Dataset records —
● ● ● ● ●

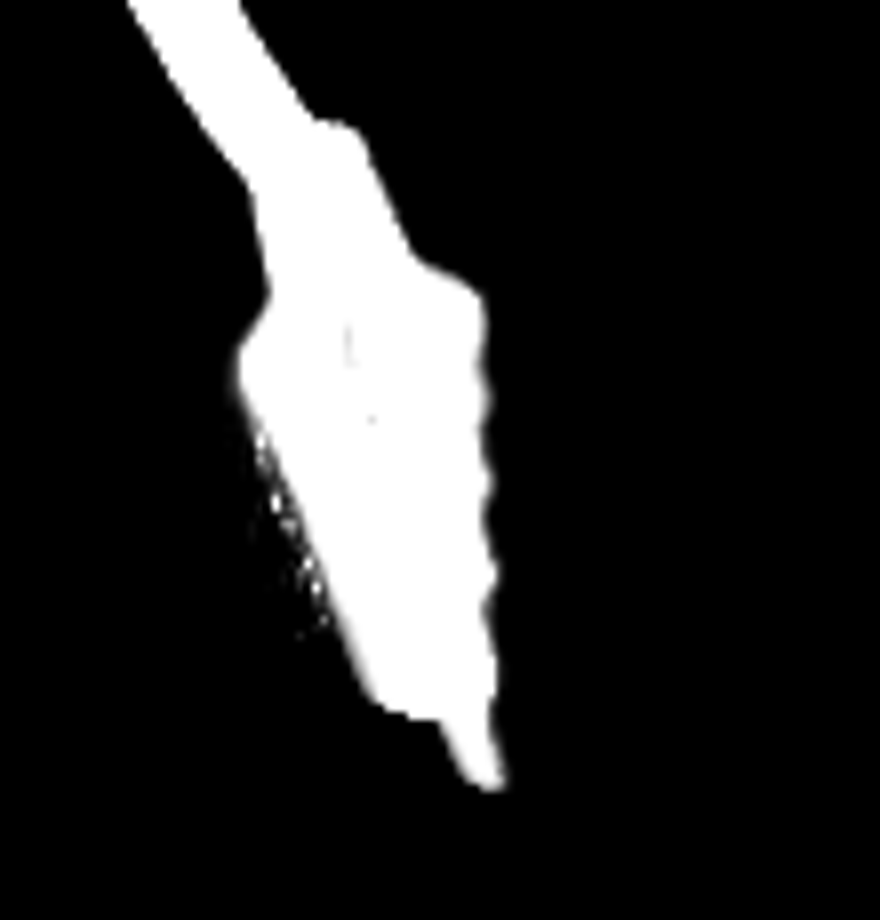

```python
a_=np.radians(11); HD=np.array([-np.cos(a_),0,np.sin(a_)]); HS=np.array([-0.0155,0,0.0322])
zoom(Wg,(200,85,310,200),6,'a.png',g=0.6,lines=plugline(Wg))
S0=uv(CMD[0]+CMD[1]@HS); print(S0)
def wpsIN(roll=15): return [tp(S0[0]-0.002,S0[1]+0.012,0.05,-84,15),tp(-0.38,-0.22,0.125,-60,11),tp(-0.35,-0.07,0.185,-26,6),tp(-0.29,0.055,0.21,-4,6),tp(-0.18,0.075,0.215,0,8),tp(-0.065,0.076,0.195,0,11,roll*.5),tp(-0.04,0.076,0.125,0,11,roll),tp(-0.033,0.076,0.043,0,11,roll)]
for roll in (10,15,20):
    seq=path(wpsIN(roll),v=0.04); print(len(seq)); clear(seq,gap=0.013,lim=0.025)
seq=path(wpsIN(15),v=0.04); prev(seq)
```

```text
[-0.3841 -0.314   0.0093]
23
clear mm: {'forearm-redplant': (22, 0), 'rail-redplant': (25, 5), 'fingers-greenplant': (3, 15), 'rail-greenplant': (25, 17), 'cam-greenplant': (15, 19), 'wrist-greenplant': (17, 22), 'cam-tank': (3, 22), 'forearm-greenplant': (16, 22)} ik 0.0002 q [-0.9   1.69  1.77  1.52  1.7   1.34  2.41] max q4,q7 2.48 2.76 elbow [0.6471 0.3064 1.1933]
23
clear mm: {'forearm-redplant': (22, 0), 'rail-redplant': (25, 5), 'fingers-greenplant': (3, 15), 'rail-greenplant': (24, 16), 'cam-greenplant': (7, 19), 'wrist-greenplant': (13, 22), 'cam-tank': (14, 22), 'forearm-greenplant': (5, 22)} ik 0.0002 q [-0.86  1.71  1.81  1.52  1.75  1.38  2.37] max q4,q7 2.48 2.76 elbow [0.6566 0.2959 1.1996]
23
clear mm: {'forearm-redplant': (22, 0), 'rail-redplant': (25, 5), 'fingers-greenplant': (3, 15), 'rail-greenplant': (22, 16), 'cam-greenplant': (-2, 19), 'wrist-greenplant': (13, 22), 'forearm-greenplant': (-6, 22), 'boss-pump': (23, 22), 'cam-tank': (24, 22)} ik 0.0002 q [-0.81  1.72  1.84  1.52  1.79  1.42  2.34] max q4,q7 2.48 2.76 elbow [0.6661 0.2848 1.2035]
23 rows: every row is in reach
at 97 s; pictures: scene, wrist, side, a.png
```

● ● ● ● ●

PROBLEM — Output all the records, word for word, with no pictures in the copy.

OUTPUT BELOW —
```python
a_=np.radians(11); HD=np.array([-np.cos(a_),0,np.sin(a_)]); HS=np.array([-0.0155,0,0.0322])
zoom(Wg,(200,85,310,200),6,'a.png',g=0.6,lines=plugline(Wg))
S0=uv(CMD[0]+CMD[1]@HS); print(S0)
def wpsIN(roll=15): return [tp(S0[0]-0.002,S0[1]+0.012,0.05,-84,15),tp(-0.38,-0.22,0.125,-60,11),tp(-0.35,-0.07,0.185,-26,6),tp(-0.29,0.055,0.21,-4,6),tp(-0.18,0.075,0.215,0,8),tp(-0.065,0.076,0.195,0,11,roll*.5),tp(-0.04,0.076,0.125,0,11,roll),tp(-0.033,0.076,0.043,0,11,roll)]
for roll in (10,15,20):
    seq=path(wpsIN(roll),v=0.04); print(len(seq)); clear(seq,gap=0.013,lim=0.025)
seq=path(wpsIN(15),v=0.04); prev(seq)
```

```text
[-0.3841 -0.314   0.0093]
23
clear mm: {'forearm-redplant': (22, 0), 'rail-redplant': (25, 5), 'fingers-greenplant': (3, 15), 'rail-greenplant': (25, 17), 'cam-greenplant': (15, 19), 'wrist-greenplant': (17, 22), 'cam-tank': (3, 22), 'forearm-greenplant': (16, 22)} ik 0.0002 q [-0.9   1.69  1.77  1.52  1.7   1.34  2.41] max q4,q7 2.48 2.76 elbow [0.6471 0.3064 1.1933]
23
clear mm: {'forearm-redplant': (22, 0), 'rail-redplant': (25, 5), 'fingers-greenplant': (3, 15), 'rail-greenplant': (24, 16), 'cam-greenplant': (7, 19), 'wrist-greenplant': (13, 22), 'cam-tank': (14, 22), 'forearm-greenplant': (5, 22)} ik 0.0002 q [-0.86  1.71  1.81  1.52  1.75  1.38  2.37] max q4,q7 2.48 2.76 elbow [0.6566 0.2959 1.1996]
23
clear mm: {'forearm-redplant': (22, 0), 'rail-redplant': (25, 5), 'fingers-greenplant': (3, 15), 'rail-greenplant': (22, 16), 'cam-greenplant': (-2, 19), 'wrist-greenplant': (13, 22), 'forearm-greenplant': (-6, 22), 'boss-pump': (23, 22), 'cam-tank': (24, 22)} ik 0.0002 q [-0.81  1.72  1.84  1.52  1.79  1.42  2.34] max q4,q7 2.48 2.76 elbow [0.6661 0.2848 1.2035]
23 rows: every row is in reach
at 97 s; pictures: scene, wrist, side, a.png
```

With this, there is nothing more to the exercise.